Вид у Рихарда был мечтательный, изложил он все это безо всякой иронии, видимо, на подобные размышления его навела вся респектабельная обстановка кабинета, полированный стол, настоящее кресло настоящего министра, в котором можно небрежно раскинуться.
Юрису стало страшно от одной мысли о том, что будет, если Рихард Витынь действительно когда-нибудь станет министром и будет решать судьбы других людей.

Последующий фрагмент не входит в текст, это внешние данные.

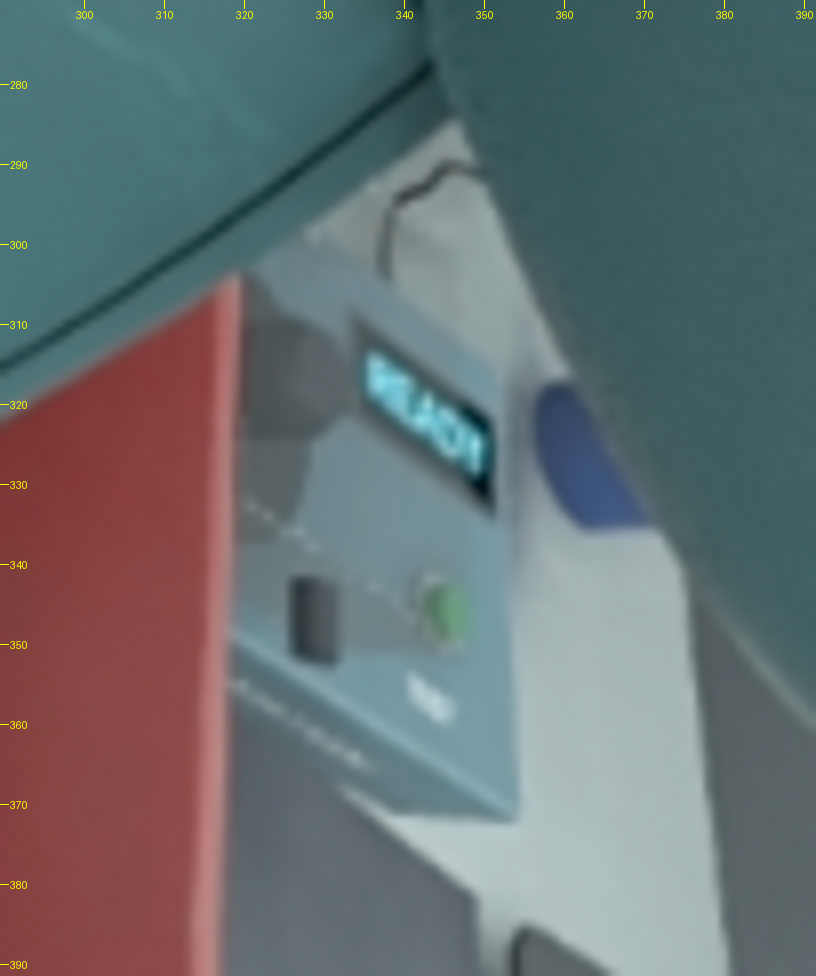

— Очень интересно. Но все же меня куда больше ваших несбывшихся мечтаний интересует Янка Коцынь. Мы все были вместе. На пустынном острове. Только мы одни. — Юрис страшно надеялся, что сейчас, в момент откровения узнает что-то ужасное и сможет открыть майору Григалису и младшему лейтенанту тайну исчезновения Янки Коцыня.
— Откуда мне знать, где, как и зачем его убрали. Кому-то он мешал, вот его и убрали. Ничего особенного в этом Янке Коцыне не было, даже обещанный анекдот он не рассказал. Милиция тоже меня вызывала и основательно трясла, пока не убедилась, что я ничего не знаю. Янка Коцынь просто умер. Мир праху его!